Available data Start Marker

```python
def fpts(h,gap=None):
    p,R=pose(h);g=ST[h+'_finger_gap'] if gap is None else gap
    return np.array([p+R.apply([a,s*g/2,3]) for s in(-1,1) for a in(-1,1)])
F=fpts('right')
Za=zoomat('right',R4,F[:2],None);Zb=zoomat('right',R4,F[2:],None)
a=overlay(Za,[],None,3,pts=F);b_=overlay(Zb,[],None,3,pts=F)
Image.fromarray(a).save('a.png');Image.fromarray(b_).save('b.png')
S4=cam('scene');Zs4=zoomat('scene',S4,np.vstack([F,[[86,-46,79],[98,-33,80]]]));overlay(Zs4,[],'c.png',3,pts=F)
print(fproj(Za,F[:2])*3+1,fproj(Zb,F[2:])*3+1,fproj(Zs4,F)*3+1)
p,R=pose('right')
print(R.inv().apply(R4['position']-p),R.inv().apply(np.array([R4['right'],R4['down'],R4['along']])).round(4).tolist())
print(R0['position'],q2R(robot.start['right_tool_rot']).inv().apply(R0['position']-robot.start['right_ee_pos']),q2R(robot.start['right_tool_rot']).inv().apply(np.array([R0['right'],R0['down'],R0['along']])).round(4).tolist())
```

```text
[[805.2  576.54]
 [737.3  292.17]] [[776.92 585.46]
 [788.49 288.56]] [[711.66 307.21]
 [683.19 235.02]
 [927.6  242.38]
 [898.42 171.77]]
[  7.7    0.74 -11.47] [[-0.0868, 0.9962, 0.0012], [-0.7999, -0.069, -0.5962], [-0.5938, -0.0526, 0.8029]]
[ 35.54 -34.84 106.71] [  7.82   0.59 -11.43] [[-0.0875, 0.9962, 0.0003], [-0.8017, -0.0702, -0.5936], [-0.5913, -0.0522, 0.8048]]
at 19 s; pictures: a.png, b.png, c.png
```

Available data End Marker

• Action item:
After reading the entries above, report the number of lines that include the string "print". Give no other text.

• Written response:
3